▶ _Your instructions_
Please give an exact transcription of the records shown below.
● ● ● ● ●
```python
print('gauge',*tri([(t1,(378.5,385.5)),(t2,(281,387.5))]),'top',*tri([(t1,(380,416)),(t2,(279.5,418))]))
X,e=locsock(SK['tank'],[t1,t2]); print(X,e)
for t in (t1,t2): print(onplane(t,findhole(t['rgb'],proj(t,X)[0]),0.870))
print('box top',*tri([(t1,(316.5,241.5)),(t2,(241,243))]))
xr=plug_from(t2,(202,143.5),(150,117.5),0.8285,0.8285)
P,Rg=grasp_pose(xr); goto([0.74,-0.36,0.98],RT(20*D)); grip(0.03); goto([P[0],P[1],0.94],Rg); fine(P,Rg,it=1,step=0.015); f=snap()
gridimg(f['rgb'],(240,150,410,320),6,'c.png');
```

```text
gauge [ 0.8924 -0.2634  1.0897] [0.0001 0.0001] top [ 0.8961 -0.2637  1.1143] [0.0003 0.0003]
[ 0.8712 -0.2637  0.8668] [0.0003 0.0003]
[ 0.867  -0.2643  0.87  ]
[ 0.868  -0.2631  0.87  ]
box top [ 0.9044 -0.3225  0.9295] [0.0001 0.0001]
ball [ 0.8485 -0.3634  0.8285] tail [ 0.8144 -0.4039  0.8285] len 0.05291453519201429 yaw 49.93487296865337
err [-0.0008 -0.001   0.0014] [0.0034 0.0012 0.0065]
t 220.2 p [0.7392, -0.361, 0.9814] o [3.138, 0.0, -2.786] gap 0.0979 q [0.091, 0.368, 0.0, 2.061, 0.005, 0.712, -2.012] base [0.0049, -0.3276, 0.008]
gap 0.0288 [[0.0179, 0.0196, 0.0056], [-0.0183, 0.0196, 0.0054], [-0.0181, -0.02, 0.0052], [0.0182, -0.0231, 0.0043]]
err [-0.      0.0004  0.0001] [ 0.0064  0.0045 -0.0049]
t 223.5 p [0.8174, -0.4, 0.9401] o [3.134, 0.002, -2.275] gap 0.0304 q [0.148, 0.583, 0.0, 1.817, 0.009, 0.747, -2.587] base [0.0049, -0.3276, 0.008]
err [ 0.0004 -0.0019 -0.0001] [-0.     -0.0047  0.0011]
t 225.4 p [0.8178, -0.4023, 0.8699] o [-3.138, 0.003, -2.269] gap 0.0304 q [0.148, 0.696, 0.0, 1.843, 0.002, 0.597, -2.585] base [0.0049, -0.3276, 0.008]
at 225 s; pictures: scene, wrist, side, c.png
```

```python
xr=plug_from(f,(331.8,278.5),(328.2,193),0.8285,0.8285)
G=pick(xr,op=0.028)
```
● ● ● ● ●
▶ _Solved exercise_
```python
print('gauge',*tri([(t1,(378.5,385.5)),(t2,(281,387.5))]),'top',*tri([(t1,(380,416)),(t2,(279.5,418))]))
X,e=locsock(SK['tank'],[t1,t2]); print(X,e)
for t in (t1,t2): print(onplane(t,findhole(t['rgb'],proj(t,X)[0]),0.870))
print('box top',*tri([(t1,(316.5,241.5)),(t2,(241,243))]))
xr=plug_from(t2,(202,143.5),(150,117.5),0.8285,0.8285)
P,Rg=grasp_pose(xr); goto([0.74,-0.36,0.98],RT(20*D)); grip(0.03); goto([P[0],P[1],0.94],Rg); fine(P,Rg,it=1,step=0.015); f=snap()
gridimg(f['rgb'],(240,150,410,320),6,'c.png');
```

```text
gauge [ 0.8924 -0.2634  1.0897] [0.0001 0.0001] top [ 0.8961 -0.2637  1.1143] [0.0003 0.0003]
[ 0.8712 -0.2637  0.8668] [0.0003 0.0003]
[ 0.867  -0.2643  0.87  ]
[ 0.868  -0.2631  0.87  ]
box top [ 0.9044 -0.3225  0.9295] [0.0001 0.0001]
ball [ 0.8485 -0.3634  0.8285] tail [ 0.8144 -0.4039  0.8285] len 0.05291453519201429 yaw 49.93487296865337
err [-0.0008 -0.001   0.0014] [0.0034 0.0012 0.0065]
t 220.2 p [0.7392, -0.361, 0.9814] o [3.138, 0.0, -2.786] gap 0.0979 q [0.091, 0.368, 0.0, 2.061, 0.005, 0.712, -2.012] base [0.0049, -0.3276, 0.008]
gap 0.0288 [[0.0179, 0.0196, 0.0056], [-0.0183, 0.0196, 0.0054], [-0.0181, -0.02, 0.0052], [0.0182, -0.0231, 0.0043]]
err [-0.      0.0004  0.0001] [ 0.0064  0.0045 -0.0049]
t 223.5 p [0.8174, -0.4, 0.9401] o [3.134, 0.002, -2.275] gap 0.0304 q [0.148, 0.583, 0.0, 1.817, 0.009, 0.747, -2.587] base [0.0049, -0.3276, 0.008]
err [ 0.0004 -0.0019 -0.0001] [-0.     -0.0047  0.0011]
t 225.4 p [0.8178, -0.4023, 0.8699] o [-3.138, 0.003, -2.269] gap 0.0304 q [0.148, 0.696, 0.0, 1.843, 0.002, 0.597, -2.585] base [0.0049, -0.3276, 0.008]
at 225 s; pictures: scene, wrist, side, c.png
```

```python
xr=plug_from(f,(331.8,278.5),(328.2,193),0.8285,0.8285)
G=pick(xr,op=0.028)
```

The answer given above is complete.